At the request of the Swiss government, an ethics panel has weighed in on the "dignity" of plants and opined that the arbitrary killing of flora is morally wrong. This is no hoax. The concept of what could be called "plant rights" is being seriously debated.I wish I were kidding. Read the whole thing for even more ridiculousness. And writer Wesley J. Smith of the Weekly Standard pretty much nails the reason that things like this have come to pass:
A few years ago the Swiss added to their national constitution a provision requiring "account to be taken of the dignity of creation when handling animals, plants and other organisms." No one knew exactly what it meant, so they asked the Swiss Federal Ethics Committee on Non-Human Biotechnology to figure it out. The resulting report, "The Dignity of Living Beings with Regard to Plants," is enough to short circuit the brain.
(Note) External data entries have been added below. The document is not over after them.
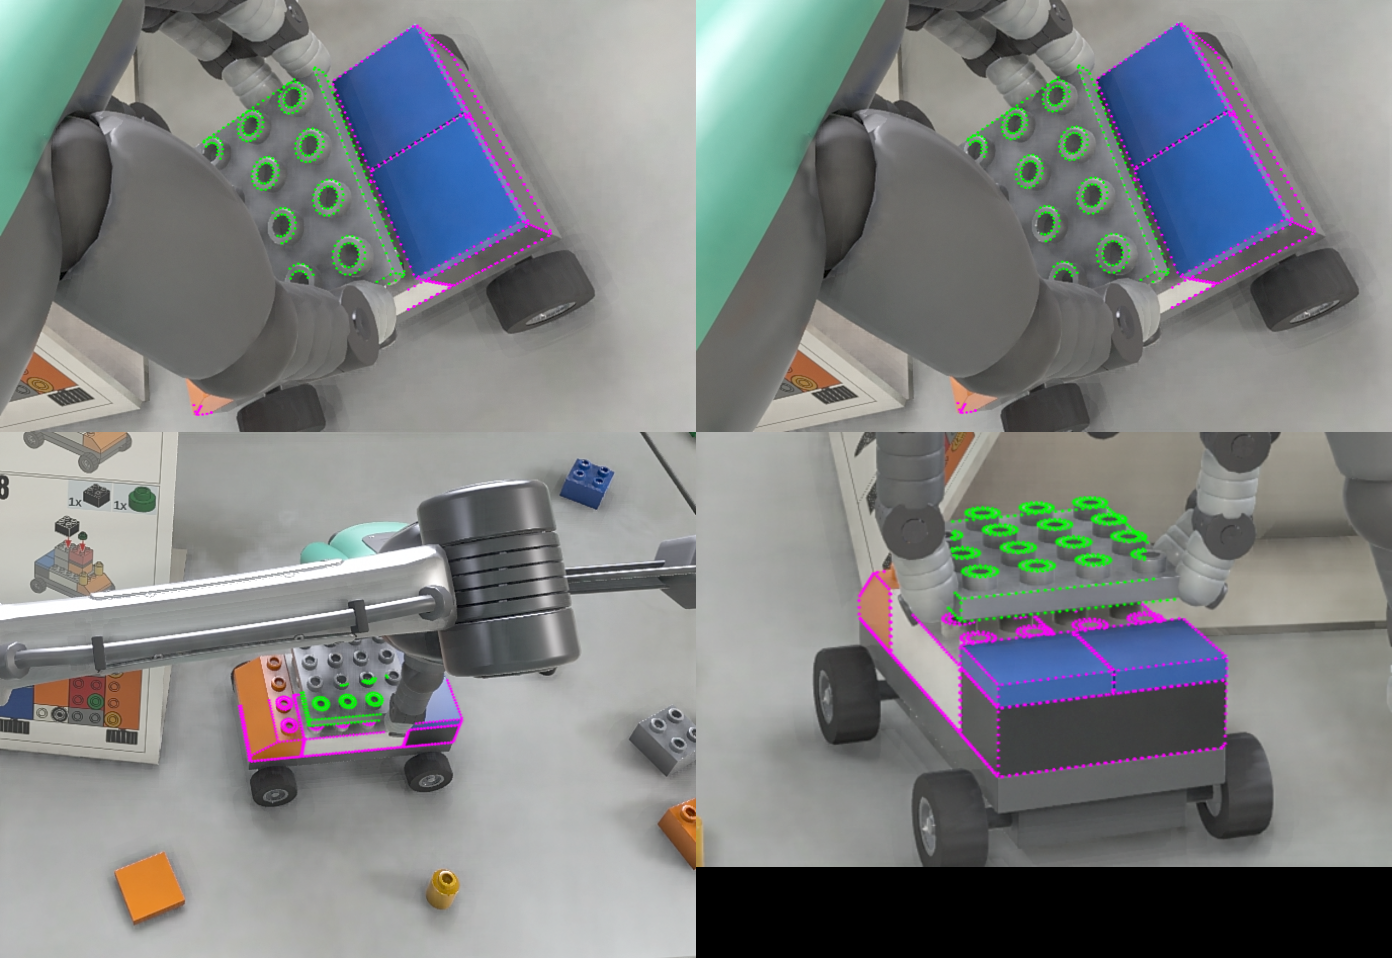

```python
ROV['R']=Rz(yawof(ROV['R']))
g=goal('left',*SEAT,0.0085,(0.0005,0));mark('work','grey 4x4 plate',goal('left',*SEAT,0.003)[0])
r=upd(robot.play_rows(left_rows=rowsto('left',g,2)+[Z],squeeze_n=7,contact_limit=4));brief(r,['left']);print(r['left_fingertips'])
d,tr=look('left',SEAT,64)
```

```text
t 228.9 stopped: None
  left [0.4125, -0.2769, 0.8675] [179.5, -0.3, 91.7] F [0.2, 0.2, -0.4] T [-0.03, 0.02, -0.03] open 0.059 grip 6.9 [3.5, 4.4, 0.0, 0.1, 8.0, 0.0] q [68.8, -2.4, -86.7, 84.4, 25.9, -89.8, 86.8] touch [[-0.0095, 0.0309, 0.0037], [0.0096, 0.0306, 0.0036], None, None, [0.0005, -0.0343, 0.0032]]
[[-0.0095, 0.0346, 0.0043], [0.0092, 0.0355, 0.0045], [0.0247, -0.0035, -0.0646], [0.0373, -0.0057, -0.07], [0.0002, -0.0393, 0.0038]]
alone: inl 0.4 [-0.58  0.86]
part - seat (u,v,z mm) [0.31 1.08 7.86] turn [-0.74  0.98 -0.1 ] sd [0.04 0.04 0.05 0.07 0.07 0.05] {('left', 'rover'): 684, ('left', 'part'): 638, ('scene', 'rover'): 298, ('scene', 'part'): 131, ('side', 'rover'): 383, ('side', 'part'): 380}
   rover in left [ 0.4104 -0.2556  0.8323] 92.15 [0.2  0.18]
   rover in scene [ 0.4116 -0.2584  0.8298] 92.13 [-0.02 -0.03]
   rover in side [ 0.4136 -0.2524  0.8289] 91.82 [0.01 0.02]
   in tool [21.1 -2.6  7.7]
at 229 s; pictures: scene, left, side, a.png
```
A "clear majority" of the panel adopted what it called a "biocentric" moral view, meaning that "living organisms should be considered morally for their own sake because they are alive." Thus, the panel determined that we cannot claim "absolute ownership" over plants and, moreover, that "individual plants have an inherent worth." This means that "we may not use them just as we please, even if the plant community is not in danger, or if our actions do not endanger the species, or if we are not acting arbitrarily."
Why is this happening? Our accelerating rejection of the Judeo-Christian world view, which upholds the unique dignity and moral worth of human beings, is driving us crazy. Once we knocked our species off its pedestal, it was only logical that we would come to see fauna and flora as entitled to rights.And the craziness goes on and on....
And this is just plain weird: An Antarctic fur seal was captured on tape while trying to have sex with a penguin. (Said penguin would normally be dinner for the seal, which gives new meaning to the term "playing with your food.")
This is weird too, but funny: Some residents of the Greek Island of Lesbos (i.e. the original "Lesbians") have sued to stop gay groups from using the term to describe themselves.